Pfizer Stock Is Plunging Today - What's Going On
Pfizer Stock Is Plunging Today - What's Going On
$Pfizer (PFE.US)$ has decided to continue the clinical development of the oral late-stage glucagon-like peptide-1 receptor agonist (GLP-1-RA) candidate, danuglipron (PF-06882961), for adults with obesity and Type 2 diabetes mellitus.
$輝瑞 (PFE.US)$ 已決定繼續臨床開發用於肥胖和2型糖尿病成人的口服晚期胰高血糖素樣肽-1受體激動劑(GLP-1-RA)候選藥物danuglipron(PF-06882961)。
The company plans to discontinue the clinical development of another GLP-1-RA candidate, lotiglipron (PF-07081532), due to pharmacokinetic data from Phase 1 studies and laboratory measurements of elevated transaminases (liver enzymes).
由於來自第一階段研究的藥代動力學數據和轉氨酶(肝酶)升高的實驗室測量,該公司計劃停止另一種 GLP-1-RA 候選藥物lotiglipron(PF-07081532)的臨床開發。
None of the participants reported liver-related symptoms, and there was no evidence of liver failure or need for treatment.
沒有參與者報告肝臟相關症狀,也沒有證據表明肝衰竭或需要治療。
The announcement is "incrementally negative for perception" around Pfizer's weight loss drugs, Reuters noted, citing SVB Securities analyst David Risinger.
路透社援引說,這一宣佈 “對輝瑞減肥藥物的看法越來越消極” SVB 證券 分析師大衛·裏辛格。
Demand for Wegovy and Ozempic from Novo Nordisk A/S (NYSE:NVO) for treating obesity and diabetes, respectively, has soared recently.
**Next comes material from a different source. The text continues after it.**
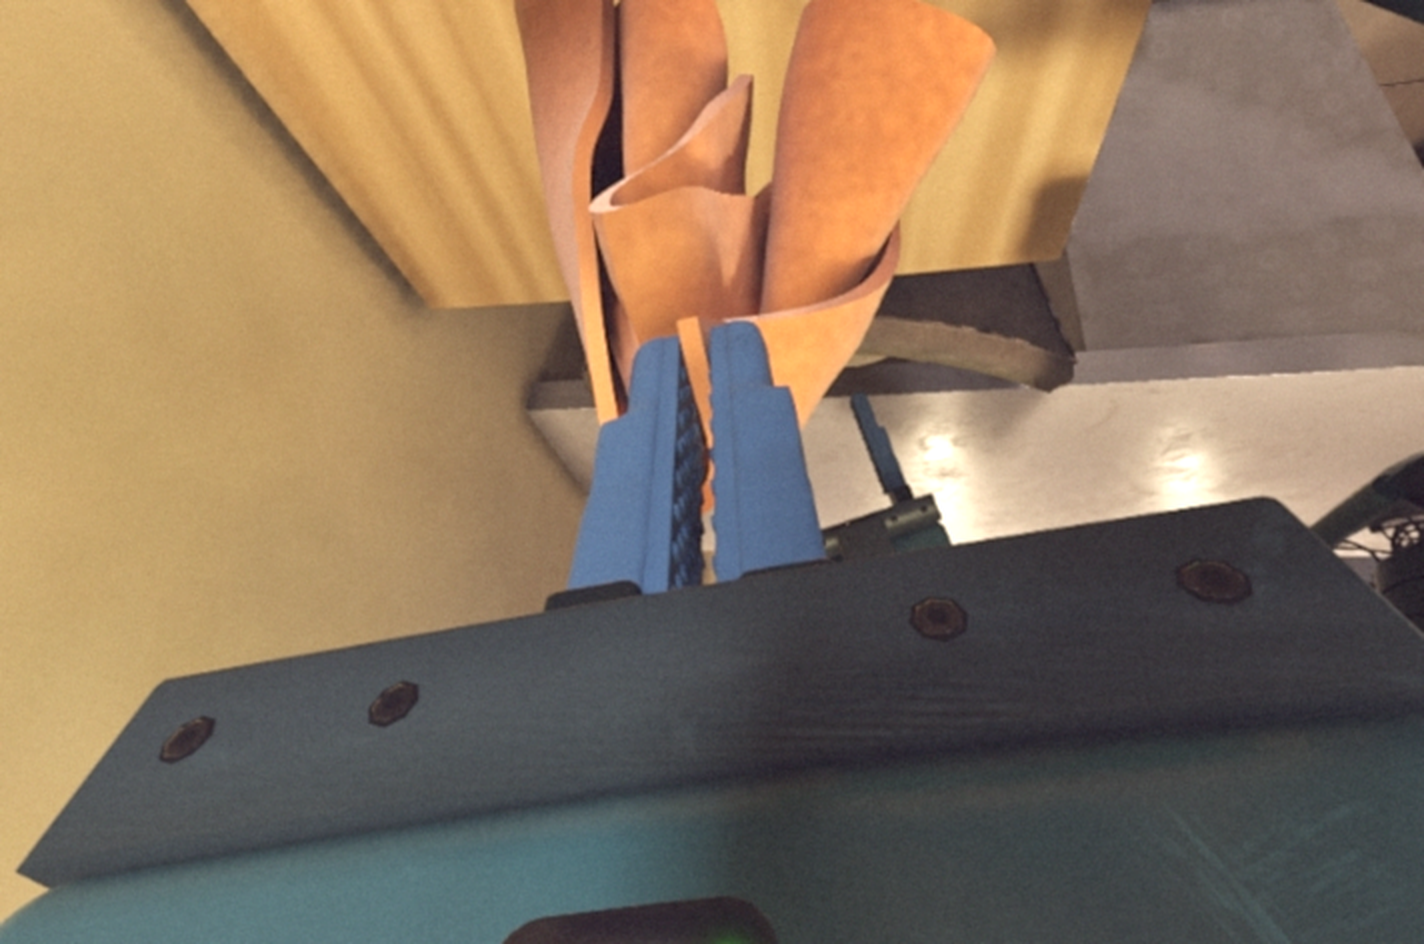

對 Wegovy 和 Ozempic 的需求來自 Novo Nordisk A/S 分別用於治療肥胖和糖尿病的紐約證券交易所代碼:NVO)最近飆升。
The demand for treatments like Wegovy could support as many as ten competing products, with annual sales reaching up to $100 billion within a decade, mostly in the U.S., industry executives and analysts have said.
行業高管和分析師表示,對像Wegovy這樣的治療方法的需求可能支持多達十種競爭產品,年銷售額在十年內達到1000億美元,主要在美國。
Plans for the late-stage program of danuglipron are expected to be finalized by the end of 2023. The company is also working on a once-daily modified-release version of this drug.
danuglipron後期計劃的計劃預計將在2023年底之前最終確定。該公司還在研究這種藥物的每日一次的修改釋放版本。
Previously published results from the Phase 2 study of danuglipron in T2DM showed dose-dependent placebo-adjusted reductions in HbA1c, fasting plasma glucose, and body weight over 16 weeks.
先前公佈的T2DM中danuglipron的2期研究結果顯示,在16周內,Hba1c、空腹血糖和體重的劑量依賴性安慰劑調整後會降低。
The most common adverse events reported in this study were nausea, vomiting, and diarrhea.
本研究報告的最常見的不良事件是噁心、嘔吐和腹瀉。
The ongoing Phase 2b study of danuglipron in non-diabetic obesity participants is expected to complete by the end of the year.
正在進行的針對非糖尿病肥胖參與者的danuglipron的2b期研究預計將於今年年底完成。
Elevated transaminase levels have not been observed in the over 1,400 patients enrolled in the danuglipron program.
在參加danuglipron計劃的1400多名患者中,尚未觀察到轉氨酶水平升高。